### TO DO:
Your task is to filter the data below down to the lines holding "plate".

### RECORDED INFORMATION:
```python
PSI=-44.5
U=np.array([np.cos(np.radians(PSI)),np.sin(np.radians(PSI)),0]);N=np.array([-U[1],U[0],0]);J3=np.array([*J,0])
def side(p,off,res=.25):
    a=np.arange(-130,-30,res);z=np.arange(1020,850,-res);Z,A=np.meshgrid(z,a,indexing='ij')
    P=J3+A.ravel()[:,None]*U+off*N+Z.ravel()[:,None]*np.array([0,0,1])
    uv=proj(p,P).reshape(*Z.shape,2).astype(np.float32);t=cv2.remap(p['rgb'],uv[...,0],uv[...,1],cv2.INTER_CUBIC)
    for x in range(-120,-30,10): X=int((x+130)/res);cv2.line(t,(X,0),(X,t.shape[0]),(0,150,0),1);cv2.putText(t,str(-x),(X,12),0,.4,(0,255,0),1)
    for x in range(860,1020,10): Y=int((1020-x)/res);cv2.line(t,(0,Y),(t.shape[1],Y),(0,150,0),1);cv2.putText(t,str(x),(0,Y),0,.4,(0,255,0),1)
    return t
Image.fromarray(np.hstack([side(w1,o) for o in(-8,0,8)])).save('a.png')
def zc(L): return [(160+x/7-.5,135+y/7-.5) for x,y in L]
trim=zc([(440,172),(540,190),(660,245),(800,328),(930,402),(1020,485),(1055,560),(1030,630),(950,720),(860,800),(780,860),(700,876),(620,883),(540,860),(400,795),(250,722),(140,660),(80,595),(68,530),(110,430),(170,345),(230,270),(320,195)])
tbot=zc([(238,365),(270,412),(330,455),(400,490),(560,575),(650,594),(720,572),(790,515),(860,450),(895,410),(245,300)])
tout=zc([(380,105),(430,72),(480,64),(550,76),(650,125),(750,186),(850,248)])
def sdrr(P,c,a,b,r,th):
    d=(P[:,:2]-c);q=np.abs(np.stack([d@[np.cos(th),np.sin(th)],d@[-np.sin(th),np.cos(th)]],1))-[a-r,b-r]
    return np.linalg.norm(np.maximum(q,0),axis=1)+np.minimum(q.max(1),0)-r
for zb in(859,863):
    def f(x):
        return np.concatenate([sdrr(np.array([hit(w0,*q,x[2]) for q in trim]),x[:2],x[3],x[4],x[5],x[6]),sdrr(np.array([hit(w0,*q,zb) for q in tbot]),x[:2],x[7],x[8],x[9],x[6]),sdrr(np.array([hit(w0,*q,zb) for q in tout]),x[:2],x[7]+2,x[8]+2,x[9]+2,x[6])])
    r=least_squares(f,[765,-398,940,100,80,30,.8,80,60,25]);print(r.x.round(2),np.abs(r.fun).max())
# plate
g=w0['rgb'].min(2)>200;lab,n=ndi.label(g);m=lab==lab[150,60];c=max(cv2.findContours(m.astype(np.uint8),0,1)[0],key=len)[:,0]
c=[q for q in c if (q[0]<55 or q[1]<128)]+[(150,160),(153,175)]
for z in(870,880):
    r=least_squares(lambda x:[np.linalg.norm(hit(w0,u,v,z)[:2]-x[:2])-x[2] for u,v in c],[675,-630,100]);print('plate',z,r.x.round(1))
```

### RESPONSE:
# plate
    r=least_squares(lambda x:[np.linalg.norm(hit(w0,u,v,z)[:2]-x[:2])-x[2] for u,v in c],[675,-630,100]);print('plate',z,r.x.round(1))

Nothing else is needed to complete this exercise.